Итак, перед нами некий бес, и не самого малого калибра, – остроглазый, наблюдательный и едкий, в безукоризненном черном сюртуке и с обаятельными манерами. Таким и играет его в Театре имени Вахтангова Ю. Яковлев. Единственный упрек, какой можно сделать артисту, что его Глумов – слишком уж беспечный, легкий, вызывающий симпатию своей рискованной игрой герой. Хорошо, что исполнитель этой роли сценически эффектен, ловок – таким и должен быть Глумов, – но актер несколько мельчит, когда, например, в комедийном усердии ищет пропавший дневник под столом, под диваном, за картинами… В Глумове мало видеть легковесного и удачливого пройдоху-авантюриста, героя плутовской комедии. В нем должна чувствоваться уверенная в себе хищная сила, а его цинизм тем страшнее, чем внешне привлекательнее он может выглядеть.

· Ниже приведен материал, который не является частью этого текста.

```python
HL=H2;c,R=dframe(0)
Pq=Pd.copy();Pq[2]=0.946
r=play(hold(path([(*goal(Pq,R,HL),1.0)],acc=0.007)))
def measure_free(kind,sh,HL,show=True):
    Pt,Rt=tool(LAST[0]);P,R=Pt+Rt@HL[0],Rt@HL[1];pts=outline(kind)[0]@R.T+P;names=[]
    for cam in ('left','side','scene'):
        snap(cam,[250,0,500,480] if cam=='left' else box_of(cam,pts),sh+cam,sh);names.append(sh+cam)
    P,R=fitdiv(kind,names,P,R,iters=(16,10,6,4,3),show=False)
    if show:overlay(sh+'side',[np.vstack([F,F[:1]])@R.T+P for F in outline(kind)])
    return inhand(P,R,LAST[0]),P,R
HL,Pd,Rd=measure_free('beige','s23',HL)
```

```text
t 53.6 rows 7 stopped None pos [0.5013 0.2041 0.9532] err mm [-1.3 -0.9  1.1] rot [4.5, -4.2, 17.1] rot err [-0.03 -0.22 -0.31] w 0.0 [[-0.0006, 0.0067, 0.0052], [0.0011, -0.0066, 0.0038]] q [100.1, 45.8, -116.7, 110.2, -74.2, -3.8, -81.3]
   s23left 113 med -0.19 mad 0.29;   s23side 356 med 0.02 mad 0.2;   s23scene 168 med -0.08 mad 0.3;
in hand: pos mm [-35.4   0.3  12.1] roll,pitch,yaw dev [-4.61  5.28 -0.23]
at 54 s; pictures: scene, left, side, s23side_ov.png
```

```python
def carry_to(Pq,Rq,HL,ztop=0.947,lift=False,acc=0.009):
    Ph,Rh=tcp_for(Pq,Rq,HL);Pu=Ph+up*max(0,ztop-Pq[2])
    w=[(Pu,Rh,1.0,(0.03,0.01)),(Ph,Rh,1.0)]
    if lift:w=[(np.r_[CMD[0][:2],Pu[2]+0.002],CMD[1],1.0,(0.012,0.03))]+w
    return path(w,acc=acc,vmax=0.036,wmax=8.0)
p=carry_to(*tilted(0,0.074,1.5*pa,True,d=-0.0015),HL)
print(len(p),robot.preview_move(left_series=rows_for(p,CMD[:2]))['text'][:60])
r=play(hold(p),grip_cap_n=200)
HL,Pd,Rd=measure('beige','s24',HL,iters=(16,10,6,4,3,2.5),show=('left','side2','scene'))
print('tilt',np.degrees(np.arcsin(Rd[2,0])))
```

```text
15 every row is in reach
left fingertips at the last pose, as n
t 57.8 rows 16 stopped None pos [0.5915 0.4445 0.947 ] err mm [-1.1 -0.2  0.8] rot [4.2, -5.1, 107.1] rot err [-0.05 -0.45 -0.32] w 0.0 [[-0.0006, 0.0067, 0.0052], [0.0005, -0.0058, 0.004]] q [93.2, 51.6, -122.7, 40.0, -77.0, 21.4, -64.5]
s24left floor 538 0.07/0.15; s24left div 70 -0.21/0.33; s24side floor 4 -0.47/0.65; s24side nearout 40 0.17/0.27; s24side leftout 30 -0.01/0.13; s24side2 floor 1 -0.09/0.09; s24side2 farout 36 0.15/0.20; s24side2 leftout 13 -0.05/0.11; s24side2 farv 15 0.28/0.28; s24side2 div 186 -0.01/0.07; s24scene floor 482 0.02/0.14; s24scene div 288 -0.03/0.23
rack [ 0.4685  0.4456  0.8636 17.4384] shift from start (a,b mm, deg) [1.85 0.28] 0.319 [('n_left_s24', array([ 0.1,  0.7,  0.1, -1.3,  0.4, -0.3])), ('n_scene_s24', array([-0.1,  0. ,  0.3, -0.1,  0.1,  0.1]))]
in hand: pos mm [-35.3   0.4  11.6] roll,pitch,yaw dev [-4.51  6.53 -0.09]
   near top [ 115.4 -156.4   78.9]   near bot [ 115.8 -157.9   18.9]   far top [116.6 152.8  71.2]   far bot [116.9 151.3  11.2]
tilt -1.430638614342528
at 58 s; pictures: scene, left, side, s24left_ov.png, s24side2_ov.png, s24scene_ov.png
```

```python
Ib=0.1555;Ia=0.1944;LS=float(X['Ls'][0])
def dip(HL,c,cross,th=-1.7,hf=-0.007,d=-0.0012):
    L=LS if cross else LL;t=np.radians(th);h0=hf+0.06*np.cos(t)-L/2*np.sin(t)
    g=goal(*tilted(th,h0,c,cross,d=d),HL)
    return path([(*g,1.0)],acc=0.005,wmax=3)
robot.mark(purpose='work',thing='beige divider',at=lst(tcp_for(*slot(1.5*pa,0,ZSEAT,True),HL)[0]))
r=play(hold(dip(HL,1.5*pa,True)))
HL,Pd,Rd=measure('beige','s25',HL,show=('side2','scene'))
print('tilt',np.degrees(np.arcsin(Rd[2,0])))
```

В холодном блеске своего скепсиса Глумов не знает святынь, он на все поглядывает небрежно и свысока и не различает правых и виноватых. «Иронист» такого склада решительно во всем находит предмет для остроумия и издевки: трусость и мужество, подлость и благородство, дурные и добрые поступки уравнены для него в цене. Насмешка всегда создает иллюзию превосходства, но напрасно было бы искать в душе Глумова хотя бы слабую тень положительного содержания: внутри у него – чистый нуль, ледяная утроба.
Истлевшая совесть Глумова рассмотрена драматургом как бы во времени, с указанием на предысторию и причины случившихся с ним перемен. В изучении психологии подлости обычно ускользает сам момент решения, а с него-то и начинает Островский. Глумов впервые возникает перед нами в переломный миг его жизни, когда он прощается со своим прошлым, с порой молодого либерализма, забавами детского вольнодумства, приевшимися с летами. Прежде он только злился да писал эпиграммы на всю Москву. Это мальчишество, как и следовало ожидать, не принесло ему ни славы, ни денег. Ему надоело обличать. Он готов решительно переменить жизнь, и первый шаг к этому – поиски богатой невесты и денежного места.
Начальный монолог Глумова, где он не стесняясь излагает свой план, как «подделаться к тузам», может показаться слишком наивным в своей грубой откровенности. Обычно человек вплывает в подлость с большой постепенностью и оглядками, ища для себя благовидных оправданий. Но не исключен и такой случай – крутого внутреннего поворота, цинизм сознательного, не камуфлируемого даже для себя, для своей совести решения: уж не махнуть ли на все рукой, не зажить ли, попросту говоря, «применительно к подлости»?